Leading power SCET analysis of $e^+ e^- \to J/ψg g$
Zhi-Hai Lin, Guohuai Zhu
TL;DR
This paper investigates the endpoint behavior of the color-singlet $J/\psi gg$ production in $e^+e^-$ annihilation. It employs a leading-power SCET framework matched to NRQCD, factorizes the rate into hard, jet, and ultrasoft functions, and performs Sudakov resummation to obtain a suppressed endpoint $J/\psi$ momentum spectrum. A surprising finding is a large discrepancy between NRQCD and tree-level SCET in the endpoint region even before resummation, mirroring observations in radiative $\Upsilon$ decays and suggesting missing power-suppressed contributions or limitations of the leading SCET expansion. To address the full kinematic range, the authors propose an interpolation between NRQCD and resummed SCET and discuss the implications for angular distributions and future refinements.
Abstract
Recently, Belle and BaBar Collaborations observed surprising suppression in the endpoint $J/ψ$ spectrum, which stimulates us to examine the endpoint behaviors of the $e^+ e^- \to J/ψgg$ production.
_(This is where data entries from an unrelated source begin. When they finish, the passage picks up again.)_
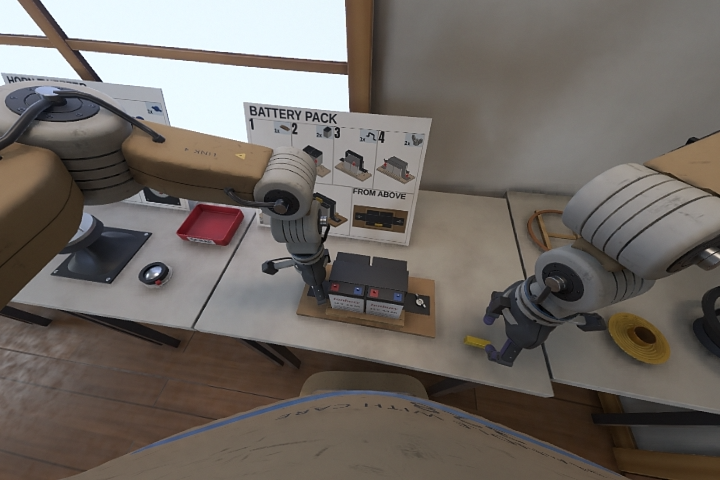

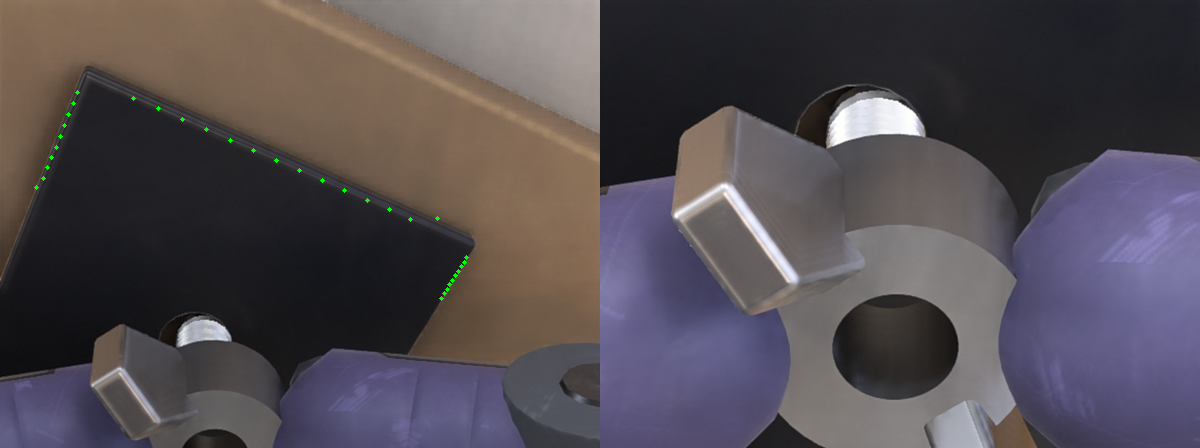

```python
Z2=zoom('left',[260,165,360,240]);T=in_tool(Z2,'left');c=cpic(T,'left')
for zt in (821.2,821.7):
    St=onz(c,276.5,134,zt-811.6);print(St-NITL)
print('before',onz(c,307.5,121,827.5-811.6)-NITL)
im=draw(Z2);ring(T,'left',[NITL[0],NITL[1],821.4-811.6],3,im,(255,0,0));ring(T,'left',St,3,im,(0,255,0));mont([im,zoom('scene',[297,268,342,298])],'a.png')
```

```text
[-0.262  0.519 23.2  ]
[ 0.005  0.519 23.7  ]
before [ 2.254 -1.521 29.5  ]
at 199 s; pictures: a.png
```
We calculate the $J/ψ$ momentum and angular distributions for this process within the framework of the soft-collinear effective theory (SCET). The decreasing spectrum in the endpoint region is obtained by summing the Sudakov logarithms. We also find a large discrepancy between the NRQCD and SCET spectrum in the endpoint region even before the large logarithms are summed, which is probably due to the fact that only the scalar structure of the two-gluon system is picked out in the leading power expansion. A comparison with the process $Υ\to γgg$ is made.